Die erste Anlaufstelle sollten grundsätzlich der Kinderarzt oder die Kinderärztin sein. Sie können eine Einschätzung des Verdachts vornehmen, ihn entkräften oder zur Heilung beitragen. Denn Symptome einer psychischen Störung können wie gesagt auch körperliche Ursachen haben. Von Ihrem Haus- oder Kinderarzt bekommen Sie für Ihren Sohn oder Ihre Tochter im Fall der Fälle dann auch eine Überweisung zur Psychotherapie. Die Kosten für die dortige Behandlung übernimmt bei Experten und Expertinnen mit Kassenzulassung in vollem Umfang die Krankenkasse (GKV) - und meist auch die Private Krankenversicherung (PKV).
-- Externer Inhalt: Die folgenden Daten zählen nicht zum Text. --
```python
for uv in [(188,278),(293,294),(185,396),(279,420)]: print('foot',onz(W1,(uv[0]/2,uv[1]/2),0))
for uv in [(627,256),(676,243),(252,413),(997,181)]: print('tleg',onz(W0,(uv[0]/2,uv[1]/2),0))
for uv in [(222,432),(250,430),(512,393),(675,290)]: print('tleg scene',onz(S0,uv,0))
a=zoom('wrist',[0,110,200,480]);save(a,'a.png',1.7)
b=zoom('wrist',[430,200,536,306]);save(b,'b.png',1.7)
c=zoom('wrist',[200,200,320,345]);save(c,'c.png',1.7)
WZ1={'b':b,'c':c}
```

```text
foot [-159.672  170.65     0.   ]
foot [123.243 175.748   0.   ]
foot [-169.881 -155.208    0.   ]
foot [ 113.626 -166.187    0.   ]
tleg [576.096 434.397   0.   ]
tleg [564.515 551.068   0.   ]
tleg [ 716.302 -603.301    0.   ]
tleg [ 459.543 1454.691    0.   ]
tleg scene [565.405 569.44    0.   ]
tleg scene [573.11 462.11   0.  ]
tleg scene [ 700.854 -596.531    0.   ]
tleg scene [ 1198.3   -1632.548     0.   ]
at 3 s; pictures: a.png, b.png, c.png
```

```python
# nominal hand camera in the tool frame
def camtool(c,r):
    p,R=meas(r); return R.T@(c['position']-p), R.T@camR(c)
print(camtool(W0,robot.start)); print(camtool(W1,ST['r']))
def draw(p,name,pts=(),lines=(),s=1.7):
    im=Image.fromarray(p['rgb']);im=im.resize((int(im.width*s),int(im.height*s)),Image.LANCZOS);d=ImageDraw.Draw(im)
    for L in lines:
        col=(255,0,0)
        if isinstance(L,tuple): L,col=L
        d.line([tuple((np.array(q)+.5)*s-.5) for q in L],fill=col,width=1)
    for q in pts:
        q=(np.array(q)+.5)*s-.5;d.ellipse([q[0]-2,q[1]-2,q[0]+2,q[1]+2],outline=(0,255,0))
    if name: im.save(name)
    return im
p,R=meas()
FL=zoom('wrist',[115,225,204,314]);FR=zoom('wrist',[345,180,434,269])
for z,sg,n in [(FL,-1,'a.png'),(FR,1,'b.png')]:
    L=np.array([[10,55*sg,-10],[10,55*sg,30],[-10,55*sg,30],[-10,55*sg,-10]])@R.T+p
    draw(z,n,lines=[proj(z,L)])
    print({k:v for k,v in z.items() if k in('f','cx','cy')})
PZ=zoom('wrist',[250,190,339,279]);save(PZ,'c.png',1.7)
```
So läuft eine Therapie (nicht nur bei Kindern und Jugendlichen) ab

Vor jeder Therapie findet ein Erst- bzw. Diagnostik-Gespräch mit den jugendlichen Patienten statt. Dabei geht es um eine erste Annäherung an eine mögliche Diagnose. Außerdem bekommen Sie Informationen dazu, ob eine Therapie überhaupt der richtige Weg ist und helfen kann. Und wenn ja, welche Therapieform sinnvoll ist.

Übrigens: Als kurzfristige Alternative zur Therapie vor Ort bieten sich Online-Beratungen wie JugendNotmail an. Eltern-, Kinder- und Jugendberatungsstellen oder Schulpsychologen und -psychologinnen sind ebenfalls gute Ansprechpartner, wenn zunächst kein Therapieplatz ergattert werden kann. 

Gut zu wissen: Hilfe beim Terminfinden!

Unser Tipp: Die Terminservicestelle Psychotherapie unterstützt Sie dabei, dafür so schnell wie möglich einen Termin bei einem entsprechenden Psychotherapeuten oder einer Psychotherapeutin zu vereinbaren.

Vergessen Sie nicht Ihre eigene Gesundheit!

Eltern psychisch kranker Kinder und auch solche, die “nur” mit den Eigenheiten des Nachwuchses an ihre Grenzen kommen, sollten sich bewusst machen: Sie leiden mit Ihrem Sprössling mit. Kümmern Sie sich nicht gut um sich selbst, können Sie auch Ihr Kind nicht richtig unterstützen.

Akzeptieren Sie also Ihre eigenen Belastungsgrenzen und suchen Sie sich selbst Hilfe, wenn es nötig ist. Sie sind nicht allein. Ein breites Angebot an Hilfeleistungen entlastet bei Problemen und offenen Fragen, unter anderem über Telefonseelsorge-Hotlines, Online-Foren oder Selbsthilfegruppen.